Chronic kidney disease affects nearly 25 percent of the adult population in the United States. It is closely associated with cardiovascular disease and can lead to a patient requiring dialysis or kidney transplant.
Researchers at The University of Toledo are exploring the connection between the kidney and heart in an effort to understand the molecular mechanisms, which can help develop new treatments to improve patient outcomes.A recent study titled “Attenuation of Na/K-ATPase Mediated Oxidant Amplification With pNaKtide Ameliorates Experimental Uremic Cardiomyopathy” was published in Scientific Reports earlier this month.
UT researchers, in collaboration with Marshall University and New York Medical College, identified a peptide that could reduce kidney disease-related cardiac fibrosis in mice, which could potentially lead to the development of new treatment options for patients diagnosed with kidney disease.
“We know patients with kidney disease often develop cardiac fibrosis, which is a condition where their heart tissue becomes damaged and scarred,” said Dr. Jiang Tian, associate professor of medicine and lead co-author of the study. “Cardiac fibrosis was previously thought to be untreatable, but this new discovery shows promise for reversing or preventing the condition.”

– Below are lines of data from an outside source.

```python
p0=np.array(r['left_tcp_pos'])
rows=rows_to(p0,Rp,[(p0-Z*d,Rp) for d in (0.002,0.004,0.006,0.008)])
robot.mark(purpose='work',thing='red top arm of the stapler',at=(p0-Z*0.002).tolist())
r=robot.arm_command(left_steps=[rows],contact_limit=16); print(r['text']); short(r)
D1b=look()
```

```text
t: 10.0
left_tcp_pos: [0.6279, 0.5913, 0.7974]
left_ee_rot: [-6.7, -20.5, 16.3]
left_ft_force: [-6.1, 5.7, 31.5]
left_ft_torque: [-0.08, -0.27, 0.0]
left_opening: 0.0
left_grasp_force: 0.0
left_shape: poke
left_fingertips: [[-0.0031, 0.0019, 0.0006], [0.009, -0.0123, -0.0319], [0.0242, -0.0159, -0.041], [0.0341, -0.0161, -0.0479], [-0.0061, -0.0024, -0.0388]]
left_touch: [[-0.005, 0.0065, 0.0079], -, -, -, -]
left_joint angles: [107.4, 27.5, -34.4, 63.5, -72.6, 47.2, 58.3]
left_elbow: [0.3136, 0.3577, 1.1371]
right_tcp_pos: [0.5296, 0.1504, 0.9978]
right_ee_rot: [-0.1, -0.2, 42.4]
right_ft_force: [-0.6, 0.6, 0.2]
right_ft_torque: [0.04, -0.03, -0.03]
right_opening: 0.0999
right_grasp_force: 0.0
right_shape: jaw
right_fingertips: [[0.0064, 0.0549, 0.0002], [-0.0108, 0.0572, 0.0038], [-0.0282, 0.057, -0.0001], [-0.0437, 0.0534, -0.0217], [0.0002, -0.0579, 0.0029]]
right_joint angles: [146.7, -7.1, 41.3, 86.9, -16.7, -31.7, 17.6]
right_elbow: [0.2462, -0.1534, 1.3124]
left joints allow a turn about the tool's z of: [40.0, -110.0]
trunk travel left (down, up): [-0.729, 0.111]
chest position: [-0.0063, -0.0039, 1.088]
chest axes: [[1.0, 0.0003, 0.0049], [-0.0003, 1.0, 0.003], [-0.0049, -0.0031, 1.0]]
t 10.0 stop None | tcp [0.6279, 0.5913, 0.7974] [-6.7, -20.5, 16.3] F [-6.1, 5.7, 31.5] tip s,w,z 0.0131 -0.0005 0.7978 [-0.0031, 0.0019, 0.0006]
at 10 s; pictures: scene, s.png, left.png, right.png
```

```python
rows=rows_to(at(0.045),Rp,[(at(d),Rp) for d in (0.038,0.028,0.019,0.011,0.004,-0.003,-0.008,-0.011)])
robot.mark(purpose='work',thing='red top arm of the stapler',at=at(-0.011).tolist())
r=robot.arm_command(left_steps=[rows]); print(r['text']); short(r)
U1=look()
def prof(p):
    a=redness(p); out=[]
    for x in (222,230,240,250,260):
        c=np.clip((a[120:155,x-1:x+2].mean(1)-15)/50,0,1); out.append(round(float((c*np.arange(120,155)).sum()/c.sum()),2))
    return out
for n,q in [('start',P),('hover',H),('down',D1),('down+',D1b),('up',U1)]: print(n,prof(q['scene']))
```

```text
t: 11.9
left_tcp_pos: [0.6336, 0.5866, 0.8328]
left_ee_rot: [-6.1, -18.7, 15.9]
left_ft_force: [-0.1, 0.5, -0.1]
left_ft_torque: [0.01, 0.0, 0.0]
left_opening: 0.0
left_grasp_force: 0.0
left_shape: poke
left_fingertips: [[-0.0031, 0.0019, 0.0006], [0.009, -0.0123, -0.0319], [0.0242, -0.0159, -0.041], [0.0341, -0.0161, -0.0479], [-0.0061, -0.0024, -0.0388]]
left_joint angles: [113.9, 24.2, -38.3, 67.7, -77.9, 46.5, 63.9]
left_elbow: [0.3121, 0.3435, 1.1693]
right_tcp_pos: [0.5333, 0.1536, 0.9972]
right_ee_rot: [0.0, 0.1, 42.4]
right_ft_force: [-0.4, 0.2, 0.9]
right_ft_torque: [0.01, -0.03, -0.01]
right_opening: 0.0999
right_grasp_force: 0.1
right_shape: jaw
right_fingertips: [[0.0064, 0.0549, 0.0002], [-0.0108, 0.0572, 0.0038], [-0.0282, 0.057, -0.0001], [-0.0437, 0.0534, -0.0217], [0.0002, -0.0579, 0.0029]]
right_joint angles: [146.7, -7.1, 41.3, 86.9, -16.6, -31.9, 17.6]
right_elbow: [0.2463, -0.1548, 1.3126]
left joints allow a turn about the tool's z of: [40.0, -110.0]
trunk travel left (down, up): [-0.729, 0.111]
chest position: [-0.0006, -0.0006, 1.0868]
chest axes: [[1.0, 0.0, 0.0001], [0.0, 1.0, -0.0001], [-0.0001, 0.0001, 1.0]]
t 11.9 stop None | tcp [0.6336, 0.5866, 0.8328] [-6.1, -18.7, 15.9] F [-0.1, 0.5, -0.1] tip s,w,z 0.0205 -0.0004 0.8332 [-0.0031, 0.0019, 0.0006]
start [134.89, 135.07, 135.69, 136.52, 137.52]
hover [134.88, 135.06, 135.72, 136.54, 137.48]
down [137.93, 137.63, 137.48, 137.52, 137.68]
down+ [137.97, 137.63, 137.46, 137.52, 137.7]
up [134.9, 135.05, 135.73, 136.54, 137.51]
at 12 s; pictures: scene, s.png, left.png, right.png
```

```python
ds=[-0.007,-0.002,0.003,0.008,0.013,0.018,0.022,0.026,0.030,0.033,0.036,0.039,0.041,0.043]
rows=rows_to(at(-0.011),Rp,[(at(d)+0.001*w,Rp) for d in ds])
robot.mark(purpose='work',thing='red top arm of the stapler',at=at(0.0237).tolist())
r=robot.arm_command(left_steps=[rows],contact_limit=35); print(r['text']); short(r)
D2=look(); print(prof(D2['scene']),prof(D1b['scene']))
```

The research builds upon pioneering work by co-author Dr. Zijian Xie, director of the Marshall Institute for Interdisciplinary Research, who discovered a new function of the Na/K-ATPase during his tenure at UT. Xie found that the Na/K-ATPase can mediate cell signaling in addition to its role in regulating the potassium and sodium level in each cell of the body.
The research team subsequently learned that dysfunction of kidneys signals the body to produce steroids that bind to the Na/K-ATPase, but that a long term “off-target” effect of this causes scarring to develop in the heart.
“We discovered that these sodium-potassium pumps don’t just move sodium and potassium around, but they are multitasking proteins that are involved in other functions as well,” said Dr. David Kennedy, assistant professor of medicine and co-author of the study. “It’s like finding out your car is a spaceship and you didn’t even know it.”
When the team introduced a peptide called pNaKtide in a mouse model with kidney disease, the associated cardiac fibrosis was reduced.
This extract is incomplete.